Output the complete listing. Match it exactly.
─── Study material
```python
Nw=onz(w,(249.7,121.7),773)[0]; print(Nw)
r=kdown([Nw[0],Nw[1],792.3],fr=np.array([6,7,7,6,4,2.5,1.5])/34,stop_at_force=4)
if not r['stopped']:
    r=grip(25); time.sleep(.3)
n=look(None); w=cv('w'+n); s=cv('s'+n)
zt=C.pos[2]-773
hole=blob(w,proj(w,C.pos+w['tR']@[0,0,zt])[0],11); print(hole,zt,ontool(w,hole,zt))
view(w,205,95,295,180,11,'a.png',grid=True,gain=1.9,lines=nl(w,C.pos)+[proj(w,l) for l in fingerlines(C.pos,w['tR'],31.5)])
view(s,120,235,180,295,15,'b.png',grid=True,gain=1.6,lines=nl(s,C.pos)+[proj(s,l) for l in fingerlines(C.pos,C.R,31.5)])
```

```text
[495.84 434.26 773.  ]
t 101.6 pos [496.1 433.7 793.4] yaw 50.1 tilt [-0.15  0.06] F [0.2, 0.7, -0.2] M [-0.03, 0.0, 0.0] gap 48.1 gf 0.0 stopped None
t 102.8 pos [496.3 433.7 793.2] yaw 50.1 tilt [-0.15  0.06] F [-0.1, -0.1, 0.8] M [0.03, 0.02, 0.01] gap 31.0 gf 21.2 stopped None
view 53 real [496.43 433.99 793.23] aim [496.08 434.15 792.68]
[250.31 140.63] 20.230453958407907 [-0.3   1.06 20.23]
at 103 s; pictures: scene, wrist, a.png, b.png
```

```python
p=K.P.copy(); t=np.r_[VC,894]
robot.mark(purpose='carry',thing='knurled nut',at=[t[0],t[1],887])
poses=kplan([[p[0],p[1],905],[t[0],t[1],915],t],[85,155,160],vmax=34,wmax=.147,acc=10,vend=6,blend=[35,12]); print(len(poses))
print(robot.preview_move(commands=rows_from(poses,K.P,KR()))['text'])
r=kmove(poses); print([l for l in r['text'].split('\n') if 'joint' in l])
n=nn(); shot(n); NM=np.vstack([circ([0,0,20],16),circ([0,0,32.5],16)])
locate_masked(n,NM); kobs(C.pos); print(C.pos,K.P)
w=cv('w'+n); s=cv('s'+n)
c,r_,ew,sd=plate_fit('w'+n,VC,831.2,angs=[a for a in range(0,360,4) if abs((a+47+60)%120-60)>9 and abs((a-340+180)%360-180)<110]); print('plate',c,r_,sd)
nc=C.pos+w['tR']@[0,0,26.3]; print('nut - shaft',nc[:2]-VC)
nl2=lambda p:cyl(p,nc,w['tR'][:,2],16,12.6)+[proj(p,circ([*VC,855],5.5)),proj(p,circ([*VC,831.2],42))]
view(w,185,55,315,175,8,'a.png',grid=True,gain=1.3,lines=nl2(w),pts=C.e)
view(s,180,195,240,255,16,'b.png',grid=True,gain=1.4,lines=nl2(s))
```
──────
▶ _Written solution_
```python
Nw=onz(w,(249.7,121.7),773)[0]; print(Nw)
r=kdown([Nw[0],Nw[1],792.3],fr=np.array([6,7,7,6,4,2.5,1.5])/34,stop_at_force=4)
if not r['stopped']:
    r=grip(25); time.sleep(.3)
n=look(None); w=cv('w'+n); s=cv('s'+n)
zt=C.pos[2]-773
hole=blob(w,proj(w,C.pos+w['tR']@[0,0,zt])[0],11); print(hole,zt,ontool(w,hole,zt))
view(w,205,95,295,180,11,'a.png',grid=True,gain=1.9,lines=nl(w,C.pos)+[proj(w,l) for l in fingerlines(C.pos,w['tR'],31.5)])
view(s,120,235,180,295,15,'b.png',grid=True,gain=1.6,lines=nl(s,C.pos)+[proj(s,l) for l in fingerlines(C.pos,C.R,31.5)])
```

```text
[495.84 434.26 773.  ]
t 101.6 pos [496.1 433.7 793.4] yaw 50.1 tilt [-0.15  0.06] F [0.2, 0.7, -0.2] M [-0.03, 0.0, 0.0] gap 48.1 gf 0.0 stopped None
t 102.8 pos [496.3 433.7 793.2] yaw 50.1 tilt [-0.15  0.06] F [-0.1, -0.1, 0.8] M [0.03, 0.02, 0.01] gap 31.0 gf 21.2 stopped None
view 53 real [496.43 433.99 793.23] aim [496.08 434.15 792.68]
[250.31 140.63] 20.230453958407907 [-0.3   1.06 20.23]
at 103 s; pictures: scene, wrist, a.png, b.png
```

```python
p=K.P.copy(); t=np.r_[VC,894]
robot.mark(purpose='carry',thing='knurled nut',at=[t[0],t[1],887])
poses=kplan([[p[0],p[1],905],[t[0],t[1],915],t],[85,155,160],vmax=34,wmax=.147,acc=10,vend=6,blend=[35,12]); print(len(poses))
print(robot.preview_move(commands=rows_from(poses,K.P,KR()))['text'])
r=kmove(poses); print([l for l in r['text'].split('\n') if 'joint' in l])
n=nn(); shot(n); NM=np.vstack([circ([0,0,20],16),circ([0,0,32.5],16)])
locate_masked(n,NM); kobs(C.pos); print(C.pos,K.P)
w=cv('w'+n); s=cv('s'+n)
c,r_,ew,sd=plate_fit('w'+n,VC,831.2,angs=[a for a in range(0,360,4) if abs((a+47+60)%120-60)>9 and abs((a-340+180)%360-180)<110]); print('plate',c,r_,sd)
nc=C.pos+w['tR']@[0,0,26.3]; print('nut - shaft',nc[:2]-VC)
nl2=lambda p:cyl(p,nc,w['tR'][:,2],16,12.6)+[proj(p,circ([*VC,855],5.5)),proj(p,circ([*VC,831.2],42))]
view(w,185,55,315,175,8,'a.png',grid=True,gain=1.3,lines=nl2(w),pts=C.e)
view(s,180,195,240,255,16,'b.png',grid=True,gain=1.4,lines=nl2(s))
```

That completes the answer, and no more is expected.